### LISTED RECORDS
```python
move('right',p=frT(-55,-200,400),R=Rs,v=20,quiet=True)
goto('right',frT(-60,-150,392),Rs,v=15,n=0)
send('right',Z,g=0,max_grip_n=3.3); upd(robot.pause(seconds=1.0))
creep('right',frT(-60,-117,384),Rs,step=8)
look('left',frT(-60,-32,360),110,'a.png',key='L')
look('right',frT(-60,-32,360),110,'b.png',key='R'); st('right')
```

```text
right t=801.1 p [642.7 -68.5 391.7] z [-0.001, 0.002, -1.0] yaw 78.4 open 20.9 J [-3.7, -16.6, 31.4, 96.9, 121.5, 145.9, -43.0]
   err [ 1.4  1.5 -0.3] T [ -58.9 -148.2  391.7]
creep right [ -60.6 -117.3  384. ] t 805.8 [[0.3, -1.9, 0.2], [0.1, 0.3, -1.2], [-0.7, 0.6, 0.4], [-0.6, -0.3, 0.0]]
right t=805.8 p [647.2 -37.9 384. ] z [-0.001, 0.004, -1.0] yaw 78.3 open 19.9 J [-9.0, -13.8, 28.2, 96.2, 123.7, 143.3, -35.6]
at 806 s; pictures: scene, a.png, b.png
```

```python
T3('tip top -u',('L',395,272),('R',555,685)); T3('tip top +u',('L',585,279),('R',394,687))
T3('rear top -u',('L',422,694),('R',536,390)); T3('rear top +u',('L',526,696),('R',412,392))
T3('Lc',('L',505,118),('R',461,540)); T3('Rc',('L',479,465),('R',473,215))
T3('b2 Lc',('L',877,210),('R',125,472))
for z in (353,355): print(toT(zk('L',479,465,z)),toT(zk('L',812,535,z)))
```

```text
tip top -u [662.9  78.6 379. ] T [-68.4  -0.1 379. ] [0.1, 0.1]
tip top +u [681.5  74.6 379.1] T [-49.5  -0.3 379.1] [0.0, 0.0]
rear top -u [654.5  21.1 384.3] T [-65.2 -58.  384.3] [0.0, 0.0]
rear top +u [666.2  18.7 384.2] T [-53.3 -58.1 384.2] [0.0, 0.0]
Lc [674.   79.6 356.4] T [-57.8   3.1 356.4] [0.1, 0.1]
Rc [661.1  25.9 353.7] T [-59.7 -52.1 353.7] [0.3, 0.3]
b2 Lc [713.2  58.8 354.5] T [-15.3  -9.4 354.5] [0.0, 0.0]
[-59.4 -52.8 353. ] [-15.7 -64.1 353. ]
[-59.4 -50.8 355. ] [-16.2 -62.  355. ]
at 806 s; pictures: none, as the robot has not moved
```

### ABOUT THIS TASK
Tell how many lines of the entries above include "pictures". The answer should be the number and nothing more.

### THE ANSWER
2